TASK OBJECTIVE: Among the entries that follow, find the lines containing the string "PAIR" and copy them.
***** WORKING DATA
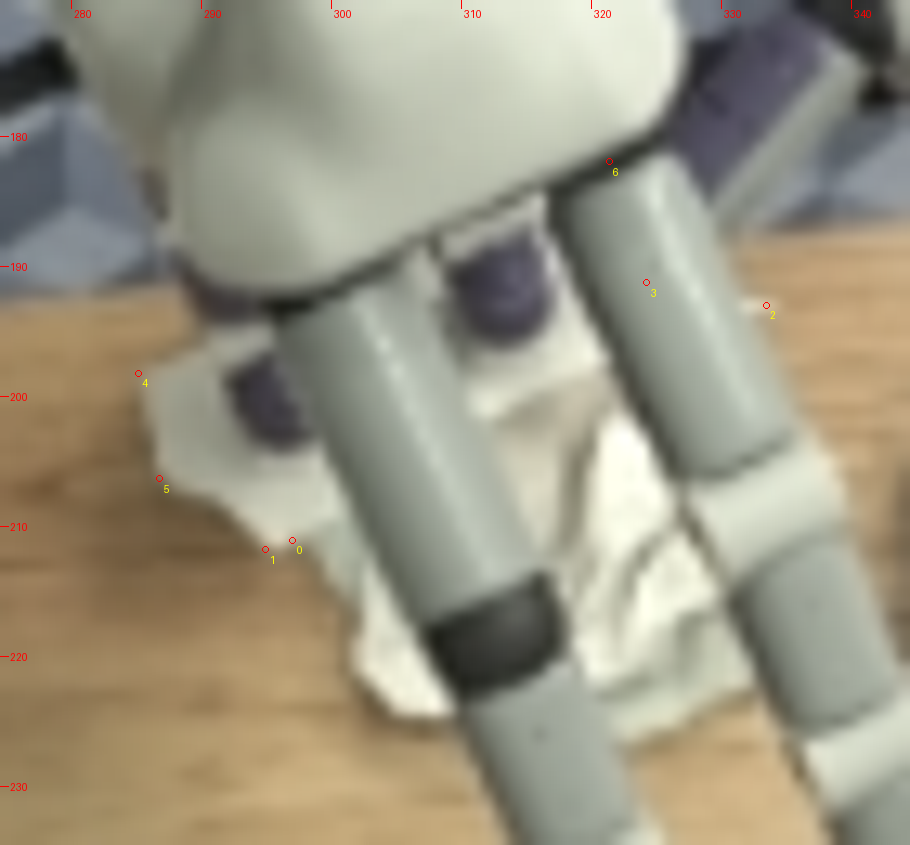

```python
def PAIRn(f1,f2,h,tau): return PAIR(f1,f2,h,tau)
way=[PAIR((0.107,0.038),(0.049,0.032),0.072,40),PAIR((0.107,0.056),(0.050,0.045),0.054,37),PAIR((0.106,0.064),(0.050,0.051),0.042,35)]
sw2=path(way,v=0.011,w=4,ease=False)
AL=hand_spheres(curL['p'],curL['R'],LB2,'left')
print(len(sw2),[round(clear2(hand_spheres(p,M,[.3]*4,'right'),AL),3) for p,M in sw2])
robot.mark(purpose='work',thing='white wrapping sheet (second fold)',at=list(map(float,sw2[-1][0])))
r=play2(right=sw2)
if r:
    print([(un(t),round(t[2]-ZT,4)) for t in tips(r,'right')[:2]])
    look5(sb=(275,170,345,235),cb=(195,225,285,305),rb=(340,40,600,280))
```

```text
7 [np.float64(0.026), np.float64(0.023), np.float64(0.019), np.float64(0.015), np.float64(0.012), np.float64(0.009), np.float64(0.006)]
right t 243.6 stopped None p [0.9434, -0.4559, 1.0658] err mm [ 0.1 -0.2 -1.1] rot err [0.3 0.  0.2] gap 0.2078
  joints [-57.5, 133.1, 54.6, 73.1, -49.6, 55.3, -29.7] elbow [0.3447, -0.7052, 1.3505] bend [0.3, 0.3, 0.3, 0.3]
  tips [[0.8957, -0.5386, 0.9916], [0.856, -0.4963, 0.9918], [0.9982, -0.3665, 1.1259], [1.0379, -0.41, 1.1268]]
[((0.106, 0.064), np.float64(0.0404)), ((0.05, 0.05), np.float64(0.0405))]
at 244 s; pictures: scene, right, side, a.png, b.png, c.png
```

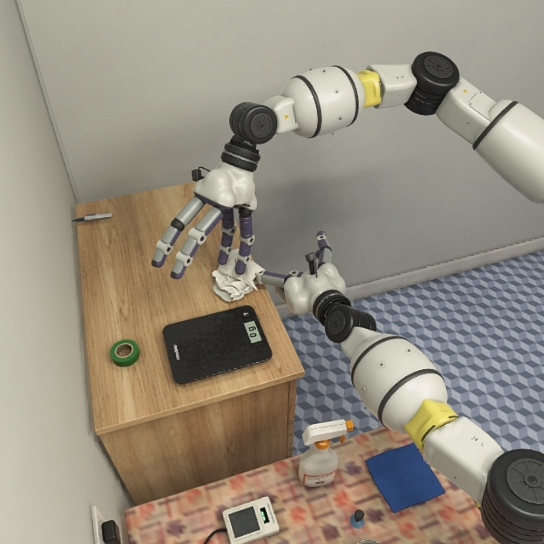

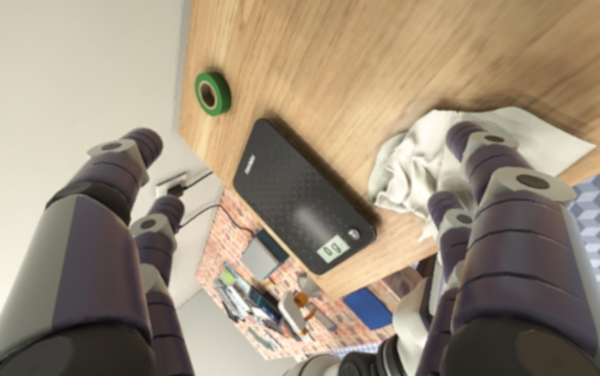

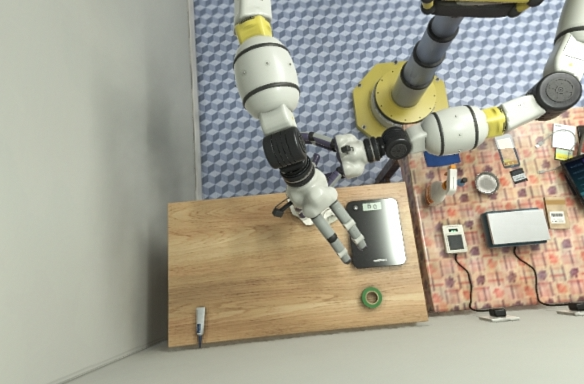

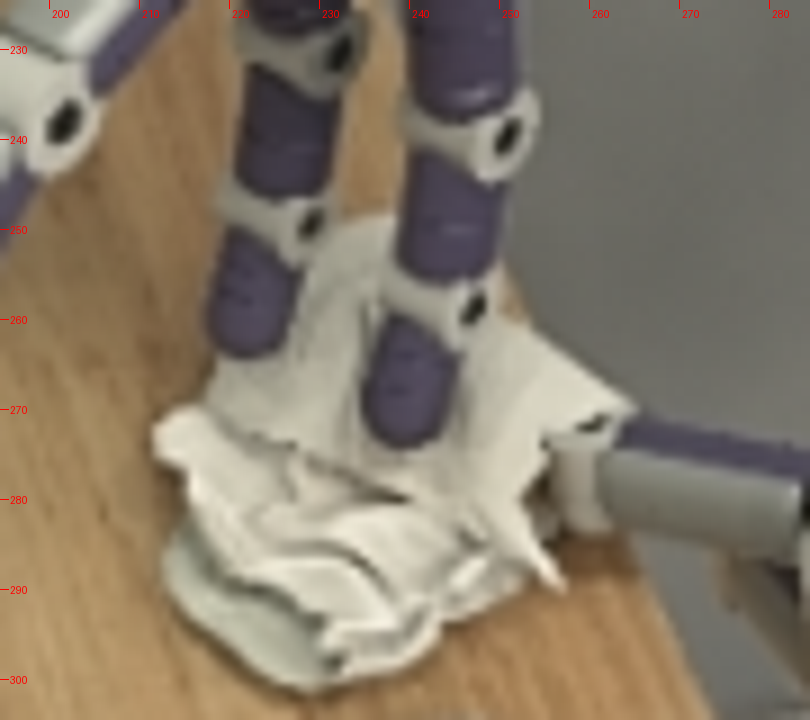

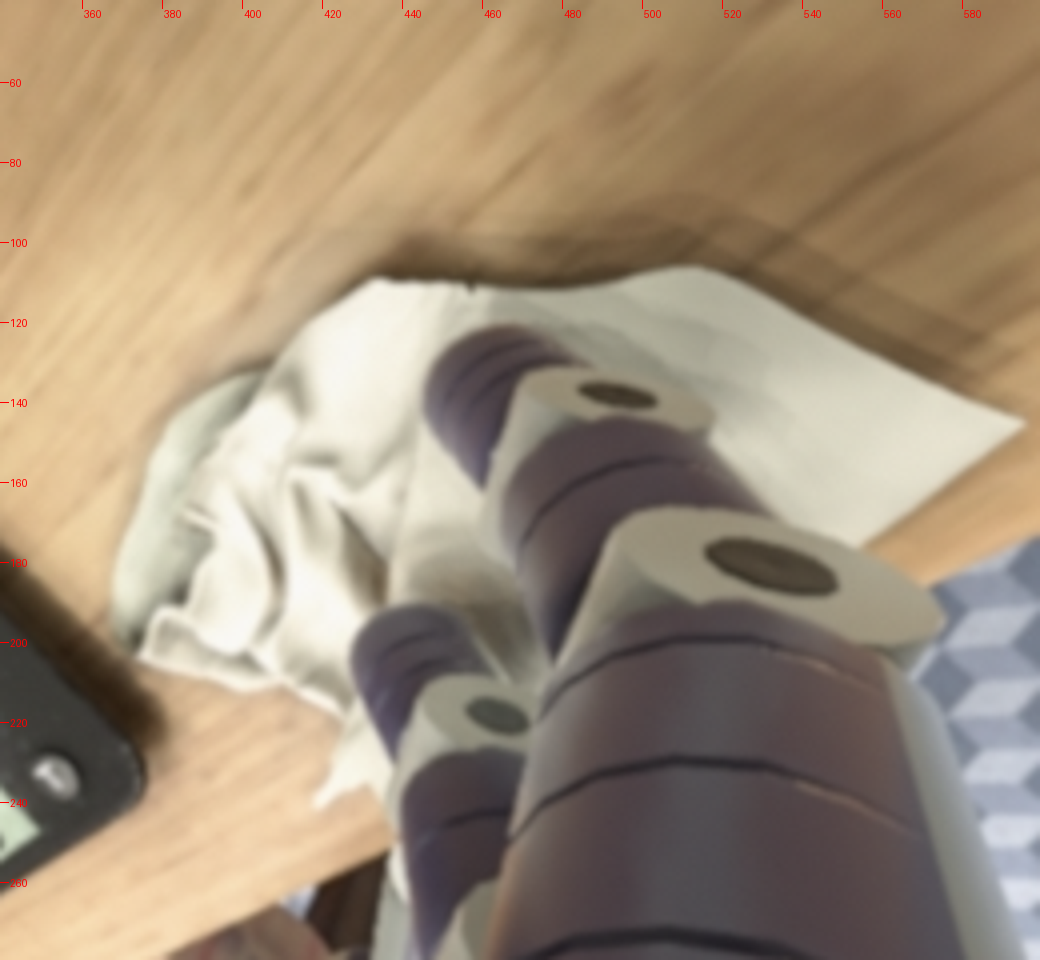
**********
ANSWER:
def PAIRn(f1,f2,h,tau): return PAIR(f1,f2,h,tau)
way=[PAIR((0.107,0.038),(0.049,0.032),0.072,40),PAIR((0.107,0.056),(0.050,0.045),0.054,37),PAIR((0.106,0.064),(0.050,0.051),0.042,35)]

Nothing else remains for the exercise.